Ayds Reducing Plan Candy (/eɪdz/) was an appetite-suppressant candy introduced around 1940 in the United States.

==Flavors==
Ayds was available in chocolate, chocolate mint, butterscotch, and caramel flavors, and later a peanut butter flavor was introduced. The original packaging used the phrase "Ayds Reducing Plan vitamin and mineral Candy"; a later version used the phrase "appetite suppressant candy". The active ingredient was originally benzocaine, presumably to reduce the sense of taste to reduce eating, later changed in the candy (as reported by The New York Times) to phenylpropanolamine.

==History==
The product was introduced by the Carlay Company of Chicago. In 1944, the U.S. Federal Trade Commission objected to the claim that the product could cause the user to "lose up to 10 pounds in 5 days, without dieting or exercising". A U.S. trademark was registered in 1946 claiming its first use in commerce was in 1937. Carlay was eventually sold on to Purex. Bob Hope, his wife Dolores Hope, Tyrone Power, and his wife Linda Christian promoted Ayds.
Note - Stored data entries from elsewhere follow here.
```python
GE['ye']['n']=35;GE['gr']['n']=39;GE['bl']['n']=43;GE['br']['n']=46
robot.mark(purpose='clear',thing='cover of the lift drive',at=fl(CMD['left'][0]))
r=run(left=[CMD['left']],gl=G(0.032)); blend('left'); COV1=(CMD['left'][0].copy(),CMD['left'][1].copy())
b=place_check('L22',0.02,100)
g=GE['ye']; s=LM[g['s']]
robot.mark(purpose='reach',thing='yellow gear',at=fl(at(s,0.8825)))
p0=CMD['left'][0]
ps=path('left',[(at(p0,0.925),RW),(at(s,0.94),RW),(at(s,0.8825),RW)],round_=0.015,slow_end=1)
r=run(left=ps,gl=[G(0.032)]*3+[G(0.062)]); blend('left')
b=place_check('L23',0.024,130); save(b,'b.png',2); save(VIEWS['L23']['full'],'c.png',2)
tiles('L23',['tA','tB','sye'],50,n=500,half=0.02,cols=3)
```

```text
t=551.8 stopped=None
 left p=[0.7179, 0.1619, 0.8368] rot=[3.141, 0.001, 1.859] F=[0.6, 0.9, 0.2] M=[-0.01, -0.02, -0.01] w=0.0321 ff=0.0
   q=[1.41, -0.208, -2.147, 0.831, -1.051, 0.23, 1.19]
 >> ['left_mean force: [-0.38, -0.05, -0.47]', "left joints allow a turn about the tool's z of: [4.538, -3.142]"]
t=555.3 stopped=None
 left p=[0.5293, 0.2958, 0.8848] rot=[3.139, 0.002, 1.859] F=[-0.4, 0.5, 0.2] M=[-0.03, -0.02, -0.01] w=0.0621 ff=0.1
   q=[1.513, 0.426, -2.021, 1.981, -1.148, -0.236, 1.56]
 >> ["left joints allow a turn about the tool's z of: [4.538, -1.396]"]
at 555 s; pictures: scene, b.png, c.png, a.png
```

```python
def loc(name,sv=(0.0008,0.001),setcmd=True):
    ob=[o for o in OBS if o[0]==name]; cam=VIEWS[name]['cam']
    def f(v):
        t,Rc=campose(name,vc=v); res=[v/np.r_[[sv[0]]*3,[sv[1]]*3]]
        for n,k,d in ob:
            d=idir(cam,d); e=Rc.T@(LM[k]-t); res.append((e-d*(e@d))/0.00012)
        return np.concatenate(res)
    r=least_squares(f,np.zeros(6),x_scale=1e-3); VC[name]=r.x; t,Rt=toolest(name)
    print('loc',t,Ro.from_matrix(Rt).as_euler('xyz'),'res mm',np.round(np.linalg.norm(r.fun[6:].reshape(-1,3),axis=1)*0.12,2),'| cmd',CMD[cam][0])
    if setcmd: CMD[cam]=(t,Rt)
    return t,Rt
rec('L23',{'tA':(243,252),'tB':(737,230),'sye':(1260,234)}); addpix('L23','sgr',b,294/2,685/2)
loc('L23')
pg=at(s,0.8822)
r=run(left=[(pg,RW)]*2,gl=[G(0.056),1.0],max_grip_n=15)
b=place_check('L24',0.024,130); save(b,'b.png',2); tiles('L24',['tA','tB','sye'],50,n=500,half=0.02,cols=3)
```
In 1981, Purex sold the rights to the Ayds name to Jeffrey Martin Inc. In 1987, Jeffrey Martin, Inc. and its product line (including Ayds Appetite Suppressant and Compoz Sleep Aid) were acquired by the Dep Corporation (sometimes written DEP).

By the mid-1980s, public awareness of AIDS brought notoriety to the brand due to the phonetic similarity of names and the fact that the disease caused immense weight loss (cachexia) in patients. In a September 1985 newspaper interview titled "AIDS has aided Ayds", the president of Ayds' manufacturing company stated that sales had actually increased as a result of the connection, and that "people who suffer from that disease (AIDS) are not the same people who are trying to lose weight". Another executive was quoted in early 1986: "The product has been around for 45 years. Let the disease change its name." Ayds announced it was seeking a new name in 1988, as sales had fallen by as much as 50%. The first rebrand debuted in the UK. "Slim" was appended to Ayds to create a new name, "Aydslim". Marketing strategists quickly criticized the choice since it still contained the name of a disease. Sales did not improve despite new flavors (apple and black currant), advertising, renaming efforts, and a subsequent US-focused campaign as "Diet Ayds" was unsuccessful.